Aimer ses ennemis …

Aimer ses ennemis …

Avec les lectures de ce dimanche qui nous invitent à l’amour du prochain et même de l’ennemi, nous sommes au cœur de la morale chrétienne. Avant toute chose, il me semble important de faire deux précisions.

Premièrement, Jésus nous dit : « Moi, je vous dis de ne pas riposter au méchant. » Avec les gentils, avec nos amis, nous savons comment nous comporter, car nous les connaissons et nous les aimons. Et parfois, justement parce que nous les connaissons et que nous les aimons, nous pouvons leur dire leurs quatre vérités. Mon ami, mon époux, mon frère, mon enfant, sait bien que je l’aime. Il ne m’en voudra pas de lui dire « non », de lui riposter, si je le fais avec un amour vrai, pour le faire grandir.

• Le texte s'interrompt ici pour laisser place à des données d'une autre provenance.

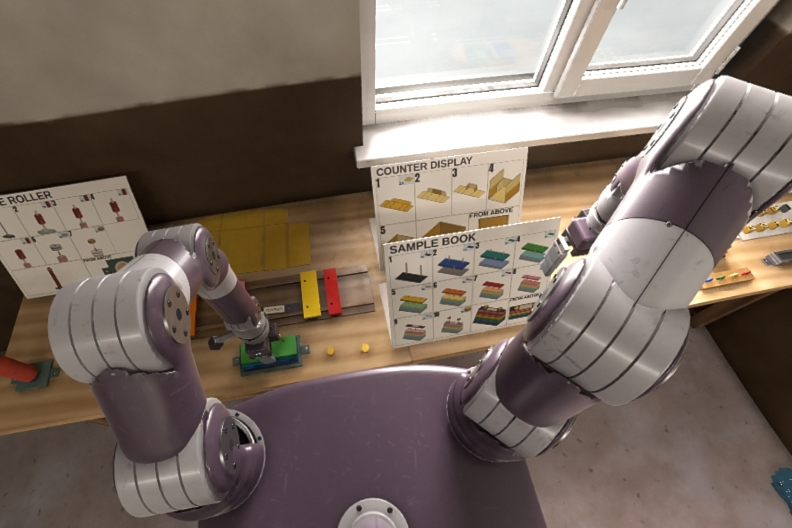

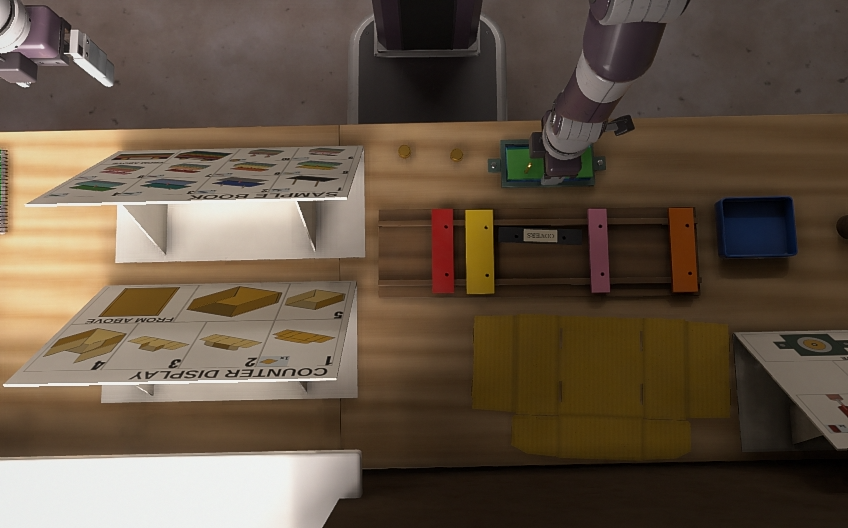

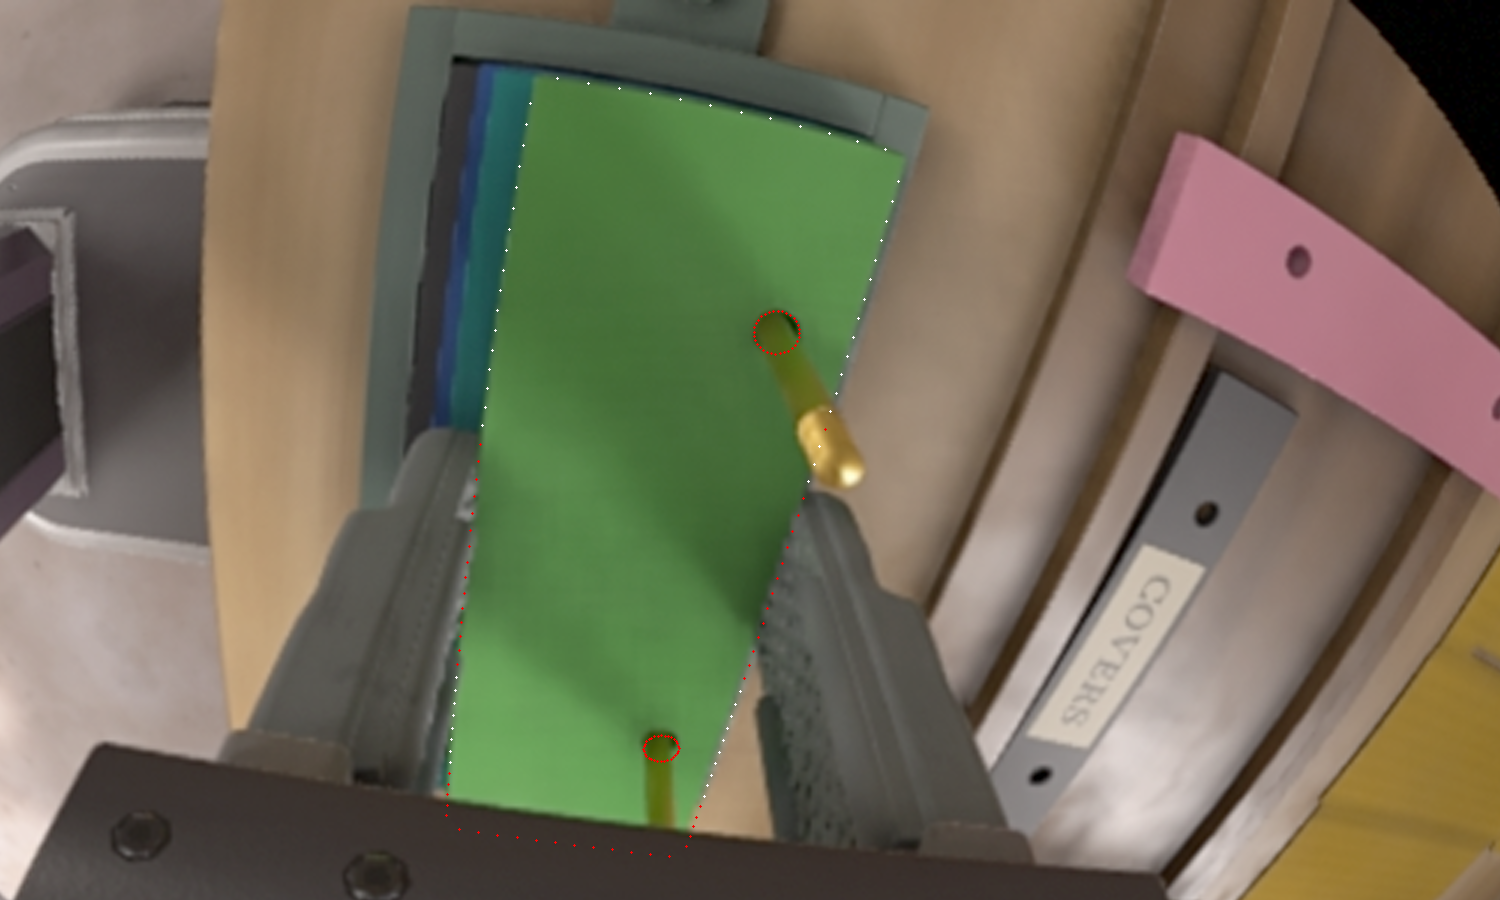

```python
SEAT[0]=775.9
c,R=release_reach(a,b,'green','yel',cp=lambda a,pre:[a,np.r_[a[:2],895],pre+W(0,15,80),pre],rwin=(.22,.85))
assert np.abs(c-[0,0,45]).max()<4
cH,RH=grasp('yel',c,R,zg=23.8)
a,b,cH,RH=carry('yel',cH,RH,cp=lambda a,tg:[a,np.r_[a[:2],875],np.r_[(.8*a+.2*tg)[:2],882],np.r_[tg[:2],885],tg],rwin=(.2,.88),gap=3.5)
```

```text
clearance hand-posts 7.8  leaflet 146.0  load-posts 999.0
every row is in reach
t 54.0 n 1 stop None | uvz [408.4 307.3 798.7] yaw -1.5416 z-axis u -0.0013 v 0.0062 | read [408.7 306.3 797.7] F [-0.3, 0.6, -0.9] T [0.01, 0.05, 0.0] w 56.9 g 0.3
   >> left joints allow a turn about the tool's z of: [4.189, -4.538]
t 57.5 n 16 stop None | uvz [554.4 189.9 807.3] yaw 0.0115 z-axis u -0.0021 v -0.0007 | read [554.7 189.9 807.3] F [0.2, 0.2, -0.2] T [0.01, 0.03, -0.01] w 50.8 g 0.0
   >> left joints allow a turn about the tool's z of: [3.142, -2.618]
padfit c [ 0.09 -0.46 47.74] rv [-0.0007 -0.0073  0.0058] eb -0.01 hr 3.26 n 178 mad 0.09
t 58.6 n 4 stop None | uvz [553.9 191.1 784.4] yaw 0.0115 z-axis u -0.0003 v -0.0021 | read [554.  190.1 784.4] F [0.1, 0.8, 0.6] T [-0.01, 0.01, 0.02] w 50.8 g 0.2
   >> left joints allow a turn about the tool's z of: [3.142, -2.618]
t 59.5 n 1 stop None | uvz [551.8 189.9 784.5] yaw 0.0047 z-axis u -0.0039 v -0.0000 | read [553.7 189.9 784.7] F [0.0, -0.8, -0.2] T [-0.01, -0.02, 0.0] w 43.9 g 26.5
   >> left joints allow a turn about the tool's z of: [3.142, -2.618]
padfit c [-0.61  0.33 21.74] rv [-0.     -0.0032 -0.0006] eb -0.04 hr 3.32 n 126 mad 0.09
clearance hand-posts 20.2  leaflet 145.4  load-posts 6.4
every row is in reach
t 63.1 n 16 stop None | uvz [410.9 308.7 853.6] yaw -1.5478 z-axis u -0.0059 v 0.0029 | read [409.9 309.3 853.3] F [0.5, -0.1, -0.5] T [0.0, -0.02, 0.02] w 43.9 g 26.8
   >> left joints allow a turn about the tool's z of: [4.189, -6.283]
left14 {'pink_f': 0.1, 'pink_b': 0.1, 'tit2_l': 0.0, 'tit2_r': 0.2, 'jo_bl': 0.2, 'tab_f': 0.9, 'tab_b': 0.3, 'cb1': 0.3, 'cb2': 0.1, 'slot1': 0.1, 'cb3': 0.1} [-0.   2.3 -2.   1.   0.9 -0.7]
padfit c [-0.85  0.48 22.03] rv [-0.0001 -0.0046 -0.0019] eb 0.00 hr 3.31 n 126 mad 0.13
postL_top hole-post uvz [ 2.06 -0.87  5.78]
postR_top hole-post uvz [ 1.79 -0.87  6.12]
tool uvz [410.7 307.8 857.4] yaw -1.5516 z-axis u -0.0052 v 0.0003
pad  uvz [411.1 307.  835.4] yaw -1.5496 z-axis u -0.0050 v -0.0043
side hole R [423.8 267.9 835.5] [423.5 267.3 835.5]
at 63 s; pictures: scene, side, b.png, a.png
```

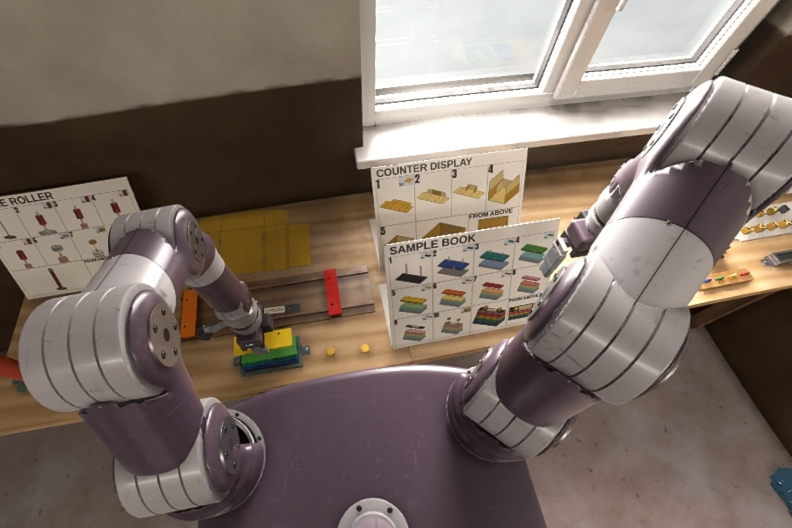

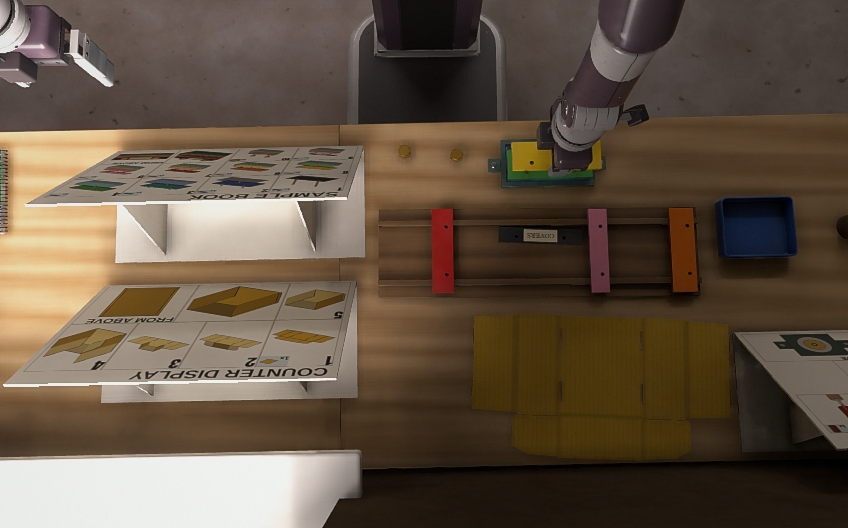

D’ailleurs, Dieu le premier agit ainsi avec nous. Tous les saints en témoignent. Au début de notre vie avec le Seigneur, il nous attire à lui avec des liens d’amour, avec du miel. Ensuite, lorsque nous nous sommes attachés à lui, il nous mène par des chemins plus ardus, plus desséchants, mais toujours pour nous faire grandir.

Deuxièmement, à propos de ce mot d’« ennemi ». À proprement parler, un chrétien n’a que deux ennemis : le péché et Satan qui est l’auteur du péché. Evidemment, ce ne sont pas de ces ennemis-là que parle Jésus. Avec le mal, on ne discute pas. Tout compromis est déjà une compromission ; toute négociation est déjà une trahison.

L’ennemi que Jésus nous commande – nous commande ! – d’aimer, c’est toute personne pour qui nous n’avons pas spontanément de l’affection, toute personne qui nous dérange, nous agace, et même jusqu’à celui ou celle qui cherche à nous nuire. Nous resterons toujours bien petits devant l’exemple donné par nos frères et sœurs persécutés au Nigéria, en Iran ou en Chine.

 

Ces précisions étant faites, frères et sœurs, je nous pose une question : pourquoi Jésus nous commande-t-il d’aimer nos ennemis ? Est-ce juste pour prouver que nous aimons mieux que les hindous, les musulmans et les juifs et obtenir la médaille d’or de la charité ?

Si Jésus ose nous commander d’aimer nos ennemis, c’est qu’il sait qu’au Ciel, il n’y a plus d’ennemis. Il n’y a plus que ceux qui se seront laissé aimer et qui auront aimé à leur tour. Certains auront vécu presque toute leur vie dans l’amitié de Dieu. Il y aura aussi les ouvriers de la 9e heure, de la 11e heure, sans oublier les larrons repentants. Au Ciel, nous aimerons en vérité ceux qui sont aujourd’hui nos ennemis, alors autant s’y mettre dès maintenant.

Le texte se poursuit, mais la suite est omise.